Fluctuational electrodynamics simulations (SCUFF-EM)

Jul 12, 2022

Fluctuational electrodynamics (FE) is a theoretical framework for computing thermal radiation and radiative heat transfer in systems where electromagnetic fluctuations play a central role. It is based on the fluctuation-dissipation theorem, which relates the spontaneous electromagnetic fluctuations of a material in thermal equilibrium to its dielectric response. In polar dielectric materials such as silicon carbide or silicon dioxide, these fluctuations can couple to optical phonons to form surface phonon-polaritons (SPhPs) — evanescent electromagnetic modes that propagate along surfaces and interfaces and can carry thermal energy over distances far exceeding what is possible via photon radiation alone.

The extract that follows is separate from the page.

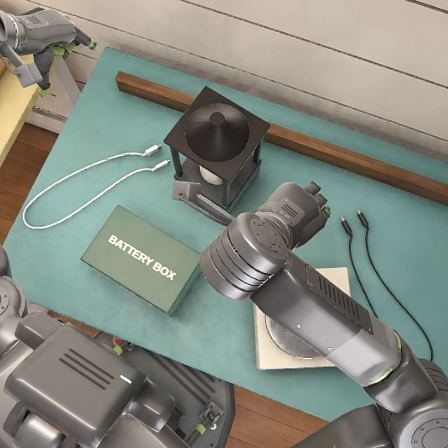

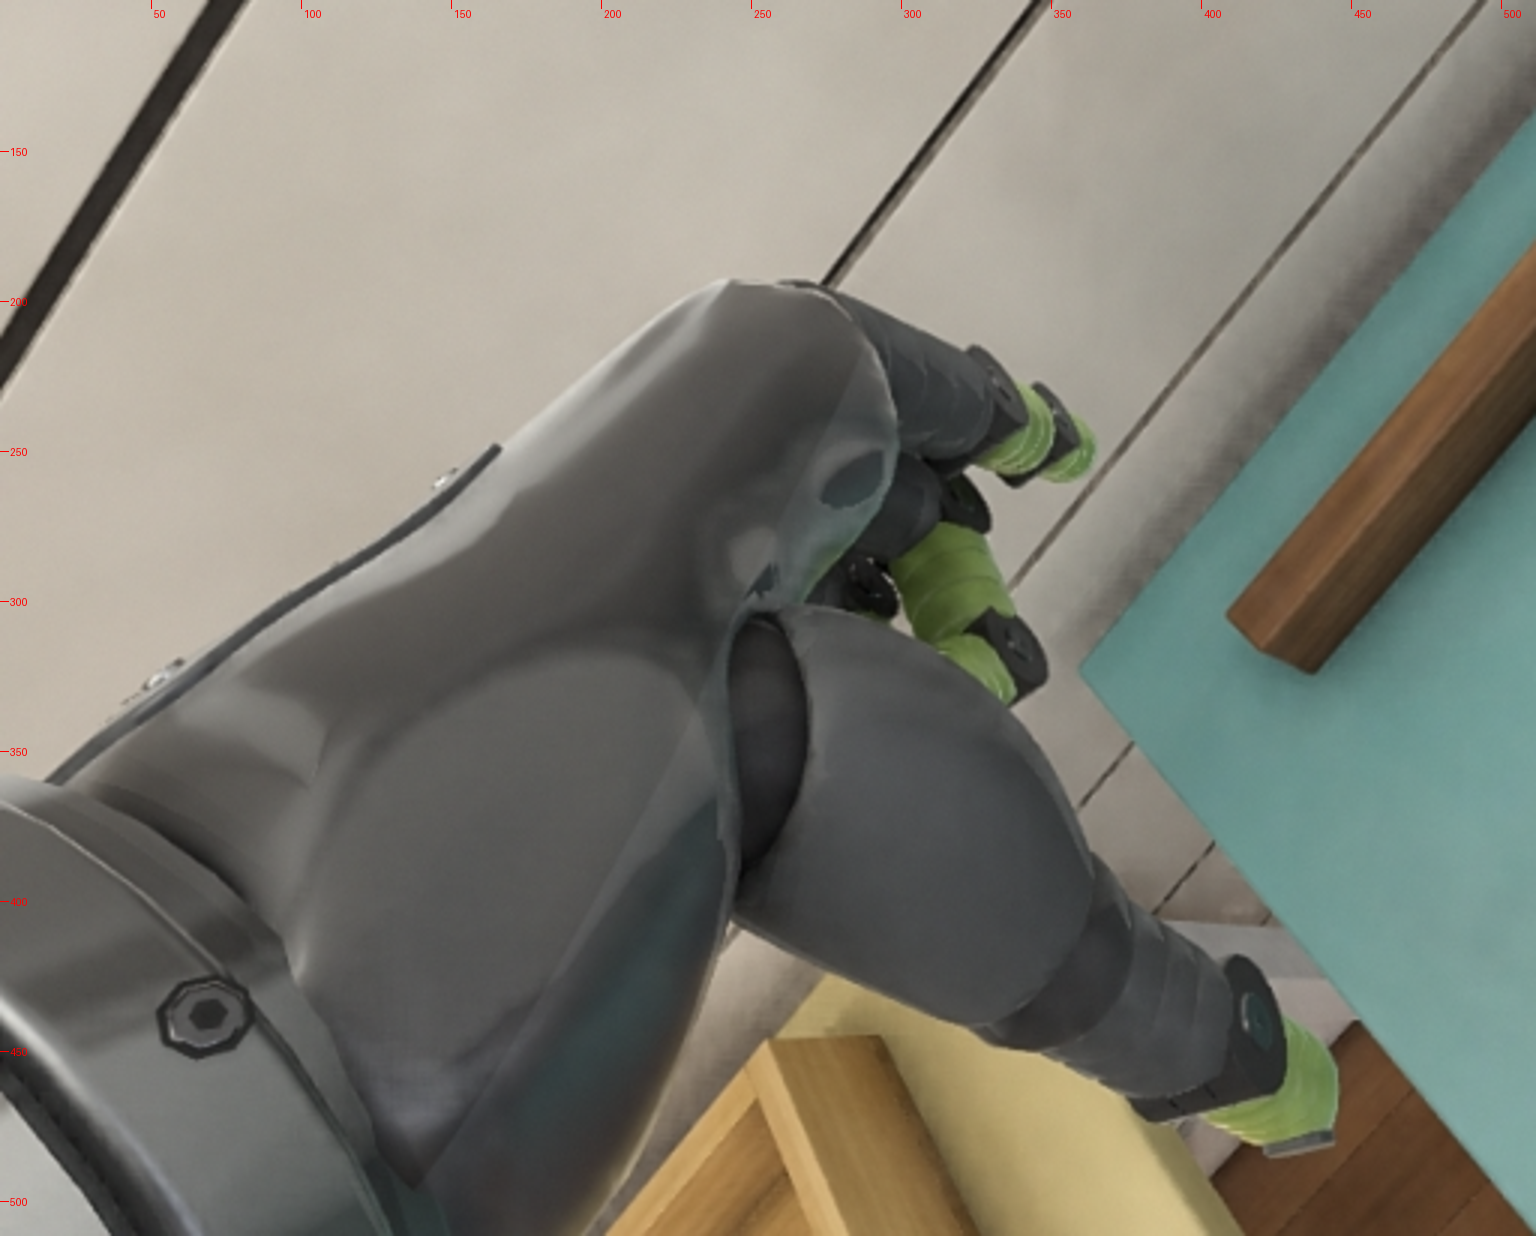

SCUFF-EM is a free, open-source implementation of the fluctuating-surface-current (FSC) approach to fluctuational electrodynamics. The method discretizes material surfaces into a mesh of triangular elements and solves surface integral equations to compute the electromagnetic Green’s functions of the system. From these Green’s functions, SCUFF-EM can calculate near-field radiative heat transfer between bodies, far-field thermal emission spectra, and Casimir forces, for geometries of arbitrary shape that would be intractable with analytical methods. The boundary element formulation makes the method especially well suited to thin films, membranes, and nanostructured surfaces, where SPhPs are confined and strongly enhanced.

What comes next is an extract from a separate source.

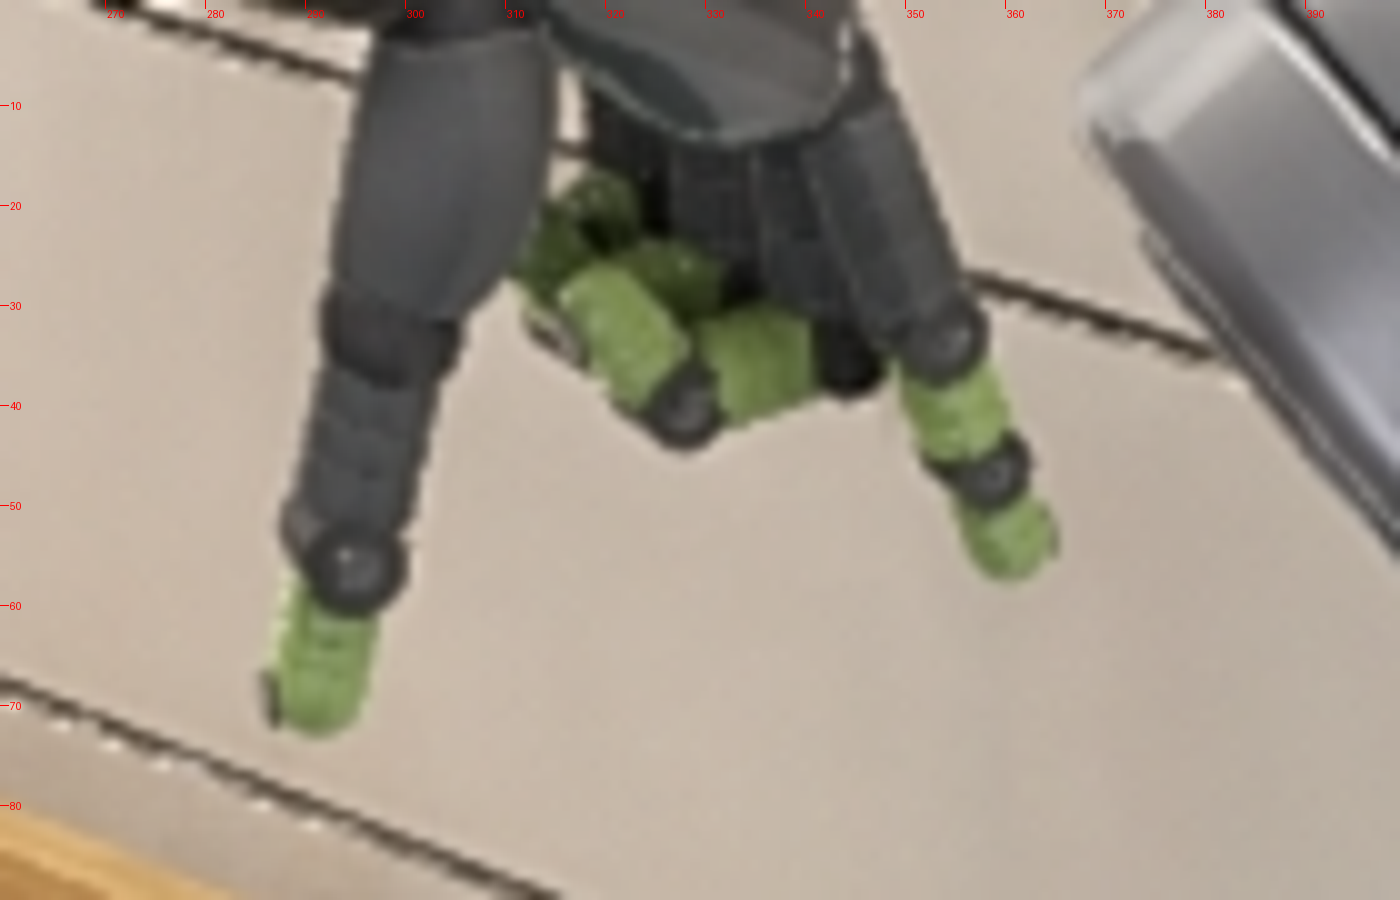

In our research, SCUFF-EM is used to simulate radiative heat transfer mediated by surface phonon-polaritons in dielectric thin films and multilayer systems, and to interpret the corresponding experimental measurements. This includes computing in-plane heat conduction via SPhP propagation along suspended membranes, as well as near-field and far-field heat exchange between closely spaced polar nanostructures. More details can be found in the Polaritonics project page.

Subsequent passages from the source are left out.